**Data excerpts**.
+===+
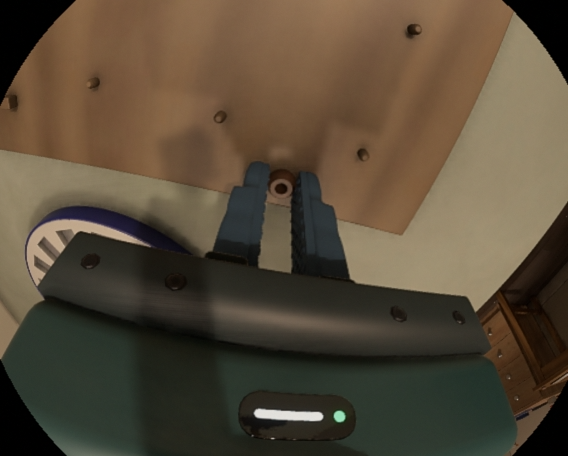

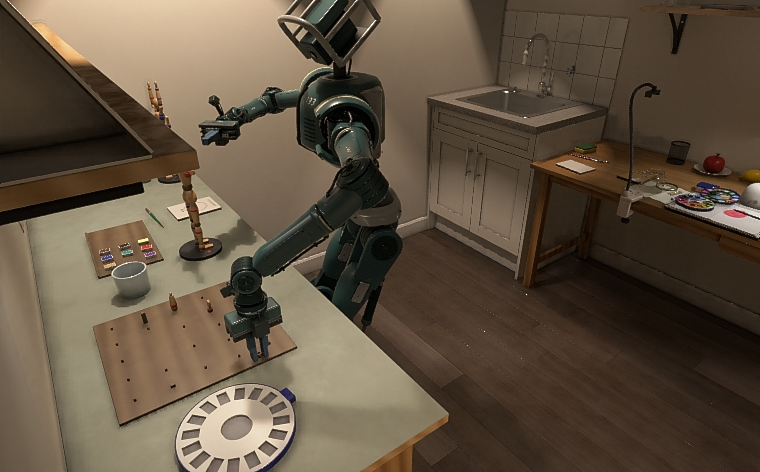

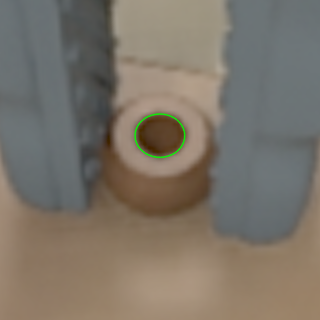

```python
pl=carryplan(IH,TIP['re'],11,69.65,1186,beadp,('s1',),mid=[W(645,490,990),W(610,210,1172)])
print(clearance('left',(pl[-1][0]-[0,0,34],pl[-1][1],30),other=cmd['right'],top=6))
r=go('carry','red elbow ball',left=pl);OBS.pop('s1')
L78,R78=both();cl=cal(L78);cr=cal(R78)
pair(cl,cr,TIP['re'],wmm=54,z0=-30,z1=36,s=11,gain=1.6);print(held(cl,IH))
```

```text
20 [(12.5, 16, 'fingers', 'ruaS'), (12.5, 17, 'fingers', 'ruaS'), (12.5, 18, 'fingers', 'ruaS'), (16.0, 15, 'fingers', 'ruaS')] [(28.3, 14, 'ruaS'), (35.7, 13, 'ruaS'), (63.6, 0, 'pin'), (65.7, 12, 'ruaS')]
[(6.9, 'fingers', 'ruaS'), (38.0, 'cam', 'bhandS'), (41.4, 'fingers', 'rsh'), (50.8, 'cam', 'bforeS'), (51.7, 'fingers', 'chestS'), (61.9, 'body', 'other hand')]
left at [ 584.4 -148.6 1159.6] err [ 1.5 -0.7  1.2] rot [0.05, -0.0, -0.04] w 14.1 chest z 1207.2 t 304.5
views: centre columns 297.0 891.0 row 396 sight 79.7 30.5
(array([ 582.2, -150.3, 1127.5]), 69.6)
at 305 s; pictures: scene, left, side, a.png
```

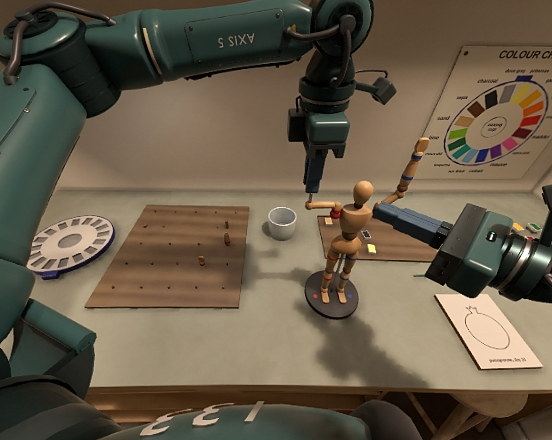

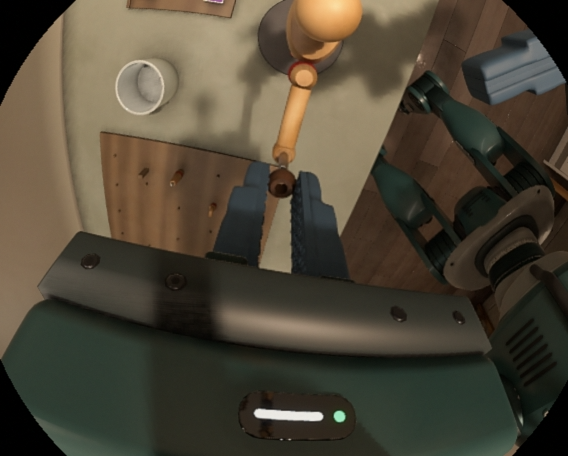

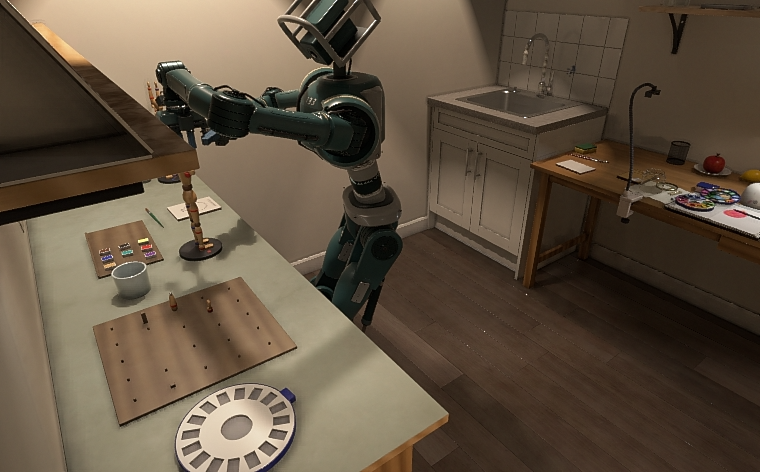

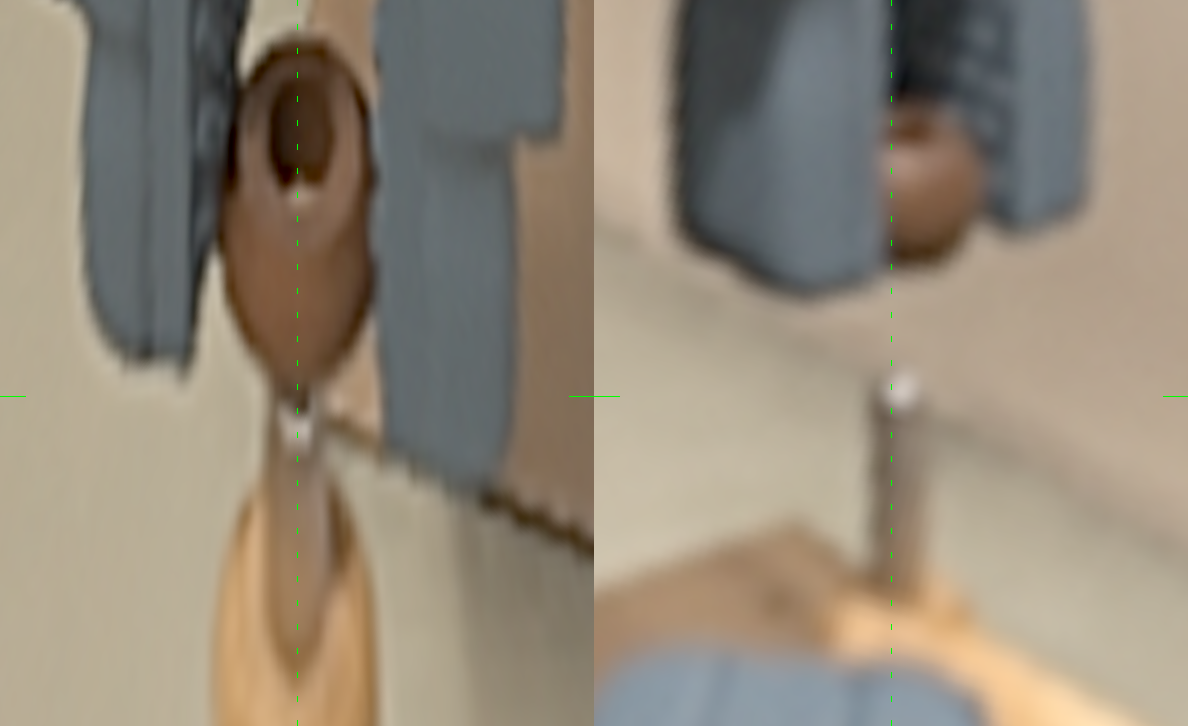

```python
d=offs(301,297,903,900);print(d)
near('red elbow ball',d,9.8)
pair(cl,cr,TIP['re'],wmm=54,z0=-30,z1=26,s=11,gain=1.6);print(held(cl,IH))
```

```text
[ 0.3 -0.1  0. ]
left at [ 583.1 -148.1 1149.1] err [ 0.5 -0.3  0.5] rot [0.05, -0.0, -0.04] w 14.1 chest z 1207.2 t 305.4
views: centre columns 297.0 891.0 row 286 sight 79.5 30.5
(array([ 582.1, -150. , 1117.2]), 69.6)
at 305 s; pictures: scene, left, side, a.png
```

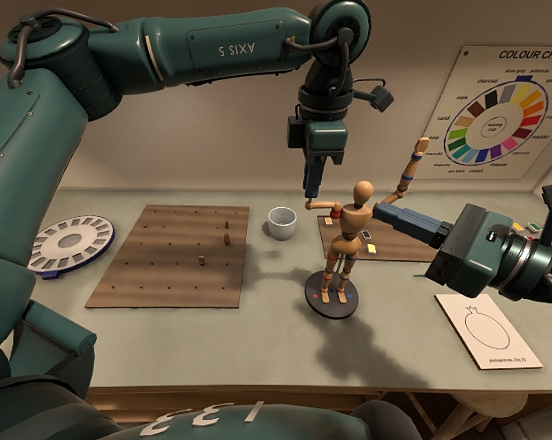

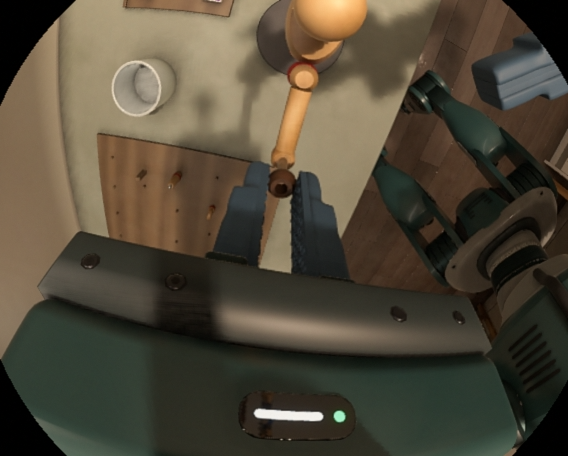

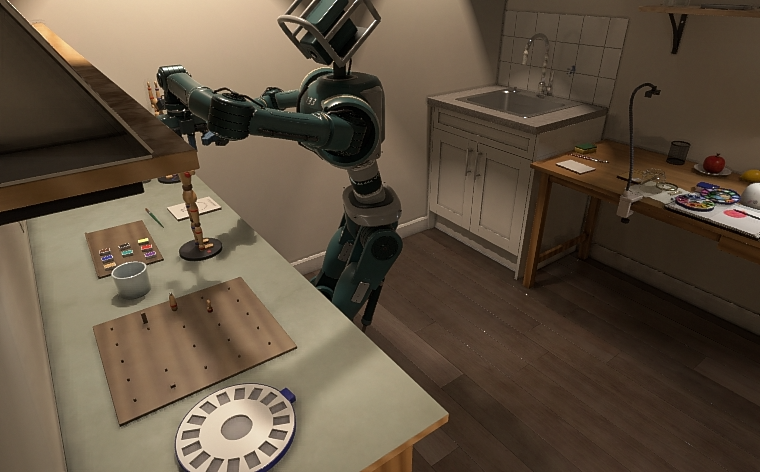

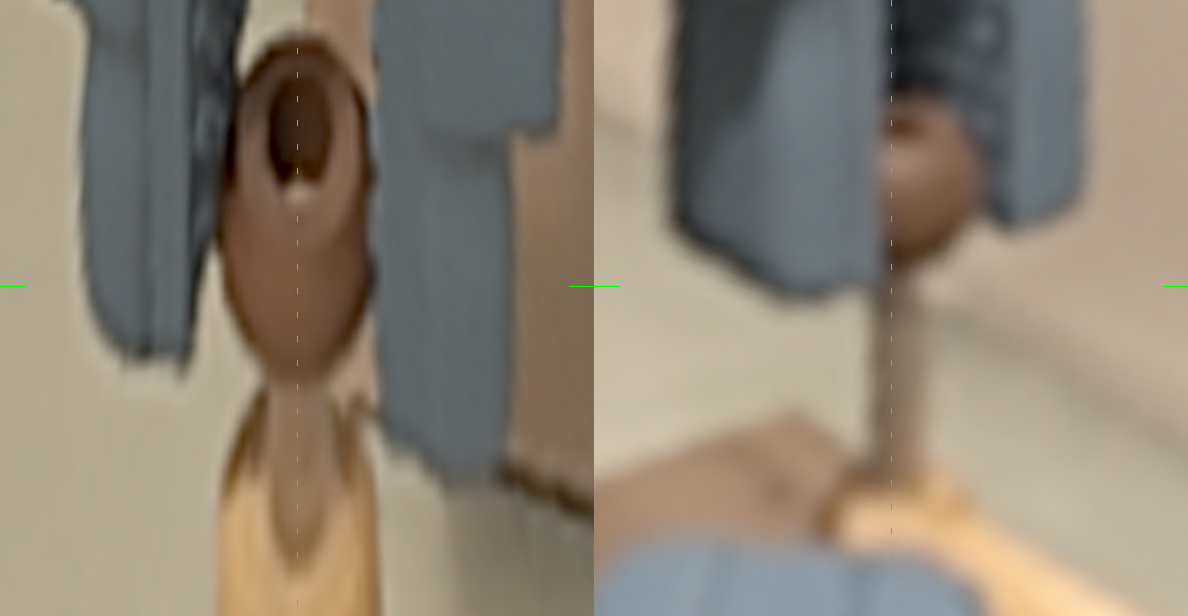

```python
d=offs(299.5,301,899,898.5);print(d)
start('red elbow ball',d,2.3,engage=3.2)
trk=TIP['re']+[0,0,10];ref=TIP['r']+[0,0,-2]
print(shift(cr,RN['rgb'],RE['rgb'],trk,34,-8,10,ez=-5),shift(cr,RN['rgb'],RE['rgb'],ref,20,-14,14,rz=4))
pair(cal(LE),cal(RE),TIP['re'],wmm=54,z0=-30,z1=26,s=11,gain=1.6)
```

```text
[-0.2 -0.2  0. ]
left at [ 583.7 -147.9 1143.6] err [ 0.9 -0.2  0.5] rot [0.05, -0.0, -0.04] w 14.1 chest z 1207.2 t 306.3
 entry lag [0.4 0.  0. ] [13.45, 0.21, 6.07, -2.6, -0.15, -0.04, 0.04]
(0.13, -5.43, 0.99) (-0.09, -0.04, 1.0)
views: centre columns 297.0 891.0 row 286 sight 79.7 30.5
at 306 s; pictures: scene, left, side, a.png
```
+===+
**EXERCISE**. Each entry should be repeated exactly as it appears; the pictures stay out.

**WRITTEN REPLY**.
```python
pl=carryplan(IH,TIP['re'],11,69.65,1186,beadp,('s1',),mid=[W(645,490,990),W(610,210,1172)])
print(clearance('left',(pl[-1][0]-[0,0,34],pl[-1][1],30),other=cmd['right'],top=6))
r=go('carry','red elbow ball',left=pl);OBS.pop('s1')
L78,R78=both();cl=cal(L78);cr=cal(R78)
pair(cl,cr,TIP['re'],wmm=54,z0=-30,z1=36,s=11,gain=1.6);print(held(cl,IH))
```

```text
20 [(12.5, 16, 'fingers', 'ruaS'), (12.5, 17, 'fingers', 'ruaS'), (12.5, 18, 'fingers', 'ruaS'), (16.0, 15, 'fingers', 'ruaS')] [(28.3, 14, 'ruaS'), (35.7, 13, 'ruaS'), (63.6, 0, 'pin'), (65.7, 12, 'ruaS')]
[(6.9, 'fingers', 'ruaS'), (38.0, 'cam', 'bhandS'), (41.4, 'fingers', 'rsh'), (50.8, 'cam', 'bforeS'), (51.7, 'fingers', 'chestS'), (61.9, 'body', 'other hand')]
left at [ 584.4 -148.6 1159.6] err [ 1.5 -0.7  1.2] rot [0.05, -0.0, -0.04] w 14.1 chest z 1207.2 t 304.5
views: centre columns 297.0 891.0 row 396 sight 79.7 30.5
(array([ 582.2, -150.3, 1127.5]), 69.6)
at 305 s; pictures: scene, left, side, a.png
```





```python
d=offs(301,297,903,900);print(d)
near('red elbow ball',d,9.8)
pair(cl,cr,TIP['re'],wmm=54,z0=-30,z1=26,s=11,gain=1.6);print(held(cl,IH))
```

```text
[ 0.3 -0.1  0. ]
left at [ 583.1 -148.1 1149.1] err [ 0.5 -0.3  0.5] rot [0.05, -0.0, -0.04] w 14.1 chest z 1207.2 t 305.4
views: centre columns 297.0 891.0 row 286 sight 79.5 30.5
(array([ 582.1, -150. , 1117.2]), 69.6)
at 305 s; pictures: scene, left, side, a.png
```





```python
d=offs(299.5,301,899,898.5);print(d)
start('red elbow ball',d,2.3,engage=3.2)
trk=TIP['re']+[0,0,10];ref=TIP['r']+[0,0,-2]
print(shift(cr,RN['rgb'],RE['rgb'],trk,34,-8,10,ez=-5),shift(cr,RN['rgb'],RE['rgb'],ref,20,-14,14,rz=4))
pair(cal(LE),cal(RE),TIP['re'],wmm=54,z0=-30,z1=26,s=11,gain=1.6)
```

```text
[-0.2 -0.2  0. ]
left at [ 583.7 -147.9 1143.6] err [ 0.9 -0.2  0.5] rot [0.05, -0.0, -0.04] w 14.1 chest z 1207.2 t 306.3
 entry lag [0.4 0.  0. ] [13.45, 0.21, 6.07, -2.6, -0.15, -0.04, 0.04]
(0.13, -5.43, 0.99) (-0.09, -0.04, 1.0)
views: centre columns 297.0 891.0 row 286 sight 79.7 30.5
at 306 s; pictures: scene, left, side, a.png
```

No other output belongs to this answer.